Historia de dos brujas
I
Si dejamos a un lado su condición de bruja, Isidora había sido hasta ese momento una mujer perfectamente normal. Aburrida, casi. Amable con sus vecinos, cumplidora de sus obligaciones, discreta en sus dones. Había parido a todas sus hijas de una en una, como manda la tradición. Por eso, cuando vio a dos niñas idénticas apretujadas en una cuna para uno, rompió a llorar.
Todo el mundo sabe que alumbrar gemelas es una llamada a la desgracia.
II
La magia es algo complejo y a la vez muy simple. Igual que una rueda de molino no gira sin agua, o que la yesca no arde sin chispa, la magia necesita de dos elementos: corazón y voluntad. Materia y espíritu.
Roberta, la primogénita de aquel parto doble, tuvo siempre prisa. Lloraba cuando tenía hambre, despertando a su hermana Vera para que la acompañara en sus protestas, arrancó a caminar antes de andar y tomaba de la mano a su gemela para que le sirviera de apoyo. Y cuando su poder se manifestó, reclamó la voluntad que no tenía.
Vera se conformaba con seguirla. Por amor a su hermana cedía y el carbonero que las miraba con ojeriza despertaba cubierto por un sarpullido. Por el cariño que le tenía a Roberta consentía y las niñas que les habían lanzado piedras despertaban con calvas en el pelo que tardaban meses en curar. Con ojos mansos prestaba a su hermana la voluntad que necesitaba para armar aquellos primeros hechizos infantiles.
Y, mientras tanto, Isidora quemaba salvia para calmar los corazones de los aldeanos, ponía gotas de lavanda en la leche de Roberta para sosegarla y hierba limón en la de Vera para imprimirle carácter. Torciendo los renglones intentó reconducir una historia que no era la suya.
III
Todas las historias que merece la pena escuchar tratan sobre lo mismo: amor, cariño, deseo, pasión, anhelo… distintos puntos en una única constelación. Escoged uno cualquiera al azar y tendréis una historia que contar al amor de la lumbre. Escoged con cuidado uno particular y tendréis una tragedia de las que resuenan tiempo después de haber pronunciado «fin».
Vera se enamoró de un granjero de ojos verdes y, por primera vez, dijo que no a los antojos de su hermana. Se casó y engendró tres niñas, de una en una, como debe ser.
Roberta, que amaba el poder, se casó, sucesivamente, con un herrero, un pañero y un recaudador.
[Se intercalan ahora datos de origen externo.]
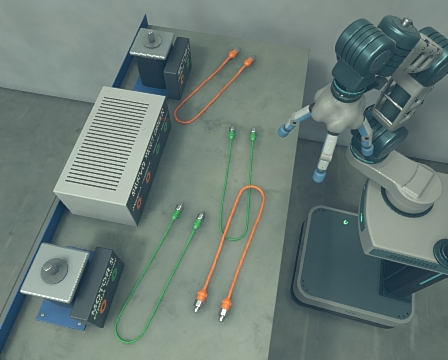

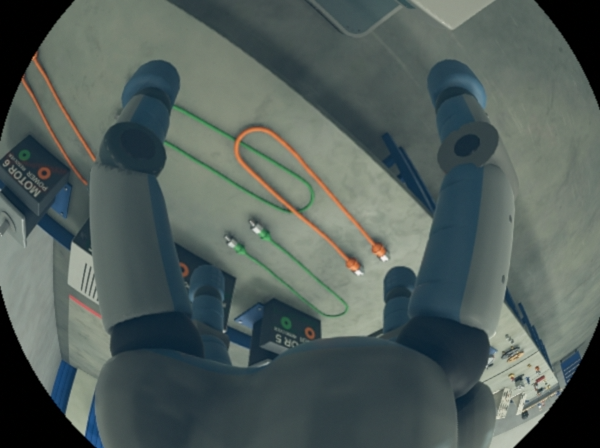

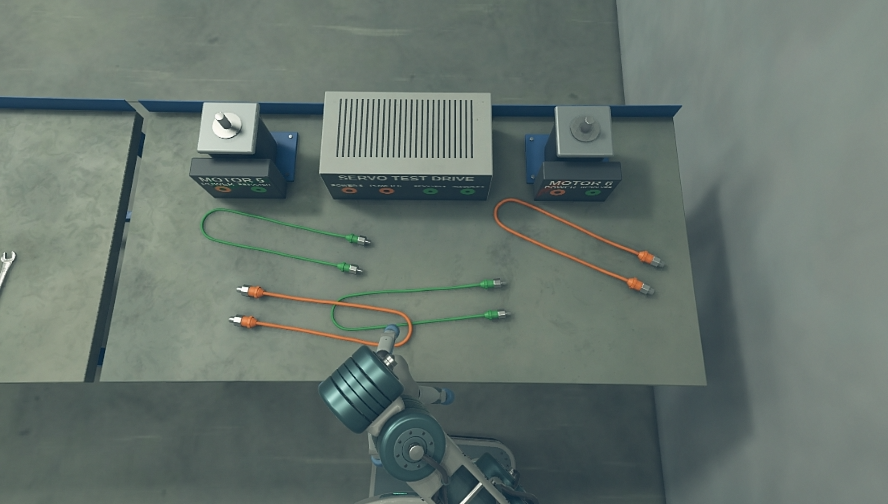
Cuando el duque se instaló en las tierras vecinas el recaudador fue más rápido que sus predecesores. Le dio al perro de caza el licor de grosellas que Roberta le había servido la noche anterior, fue a buscar a los alguaciles y, mostrándoles al animal muerto formuló su acusación.
—Bruja— dijo.
Y no necesitó más.
IV
Una acusación de brujería nunca se queda sola mucho tiempo. El carbonero mostró las marcas de sus sarpullidos y las mujeres los parches de cabello ralo que cubrían con cofias. Roberta y Vera fueron encarceladas, cada una en una celda. Durante la primera y única noche, a través de la pared que las separaba, Roberta tiró de la voluntad de su hermana, exigió y demandó con las mismas ansias que cuando eran niñas. Lamentablemente, en la constelación de quereres de su hermana, tres niñas de ojos verdes la eclipsaban.
V
Materia y espíritu son cosas muy diferentes.
La voluntad puede esconderse, puede doblarse en pliegues minúsculos y esconderse detrás de una mirada caída, de unos hombros vencidos. Puede ocultarse tras el temblor de una voz. Y eso fue lo que Vera hizo.
Sin embargo, no hay forma de esconder el corazón de una bruja. Cuando los jueces alumbraron con una tea los ojos de Roberta lo vieron latir con fuerza, insolente. La condena se pronunció allí mismo.
La bruja ardió al amanecer.
Vera le prestó su voluntad una última vez y Roberta se consumió sin sentir dolor.
VI
En compañía de sus tres niñas de ojos verdes Vera permaneció junto a la hoguera desde que la primera chispa prendió, hasta que sólo quedaron los rescoldos. De Roberta sólo quedó un corazón renegrido. Esa noche, cuando ya los aldeanos se habían retirado a sus casas, con el espíritu ligero de los que han cumplido su deber, Vera se adentró entre los restos de la hoguera, tomo con cuidado el corazón de su hermana, sopló las cenizas y lo devoró. Voluntad y materia, espíritu y corazón se unieron en un solo cuerpo, tal y como, desde el comienzo, debería haber sido.